Blueberry pruning is a constant process of renewal: Removing older canes and encouraging the growth of new, upright canes.

Pruning Blueberries First Year

During a young blueberry bush’s first and second years you should be training it to create the proper structure. An open, vase-like shape that is narrow on the bottom, spreading on top, and allows sunlight to penetrate into the bush is the best growth habit. You can work on this throughout the year. Remove low hanging canes, those that are crossed, and any that are damaged or broken. Shorten overly long, fast-growing shoots. 

For blueberry bushes in their first year, you should cut off all the developing flower buds as they appear. It hurts, we know, but the young plants will be better producers in subsequent years if they can direct all their resources into vegetative growth in that critical first year. You should remove half of the fruiting buds in the second year for the best fruit production. This will help the root systems establish and allow the plant to grow. It is best to start training young blueberries early to perform the best pruning practices.

When to Prune Blueberry Bushes

The best time to prune established blueberry bushes is in late winter while they are still dormant. We recommend doing this every winter for an annual pruning. By early spring, berries have already started forming and it is too late to prune. Berries are produced on young canes which are generally more reddish in color and lack the shredded bark characteristic of older canes.

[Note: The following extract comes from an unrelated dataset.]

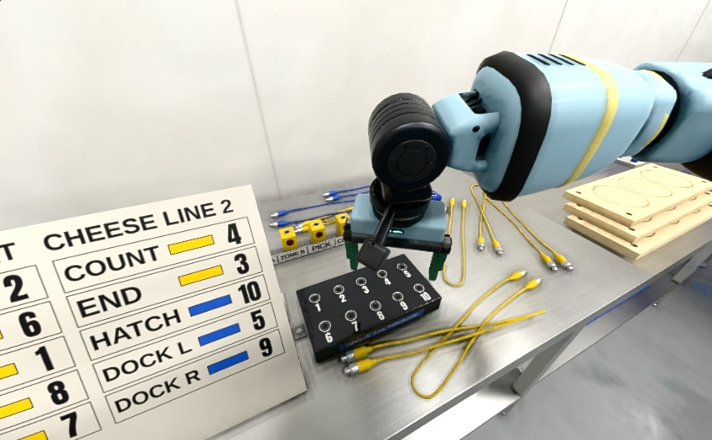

Every winter growing season, remove broken and crossing branches. Remove low spreading branches and any that would touch the ground under the weight of berries. Remove canes that are more than seven years old, and save strong, upright canes that are two to four-years-old. Head back the tallest canes to a manageable height.

A rule of thumb is to completely remove at least the two oldest canes each winter. Fruit bearing blueberry bushes should be pruned so that they are narrow at the bottom and have a spreading, open crown that lets the sun in.

How to Prune Overgrown Blueberry Bushes

If your mature blueberry bushes have not been pruned in several years, they should be rejuvenated. Productivity is greatly reduced on branches that are more than six years old. Cut off about one-third (no more) of the oldest canes to within a few inches of the ground each winter for two or three years until there are no canes older than seven years. Remove any dead wood, crossed or damaged branches, as well older than 6 year old wood.

Fertilizing Blueberry Bushes

Apply ammonium sulfate or a fertilizer formulated for blueberries, azaleas, and rhododendrons in early spring just before the leaves break out. Follow label directions and do not over-fertilize.

Excess fertilizer, along with fertilizers too high in nitrate nitrogen, easily damages blueberries. We highly recommend a slow release fertilizer spread around the bush and three or four feet out.

It’s a good idea to mulch your blueberry bushes annually to prevent weeds and to keep the soil moist. Blueberry roots grow close to the surface, so it is not advisable to till or cultivate the soil for weed control. Rabbiteye blueberries have few pests or diseases to worry about.

With these easy blueberry growing tips, you’ll be ready to savor this superfood in no time! Enjoy!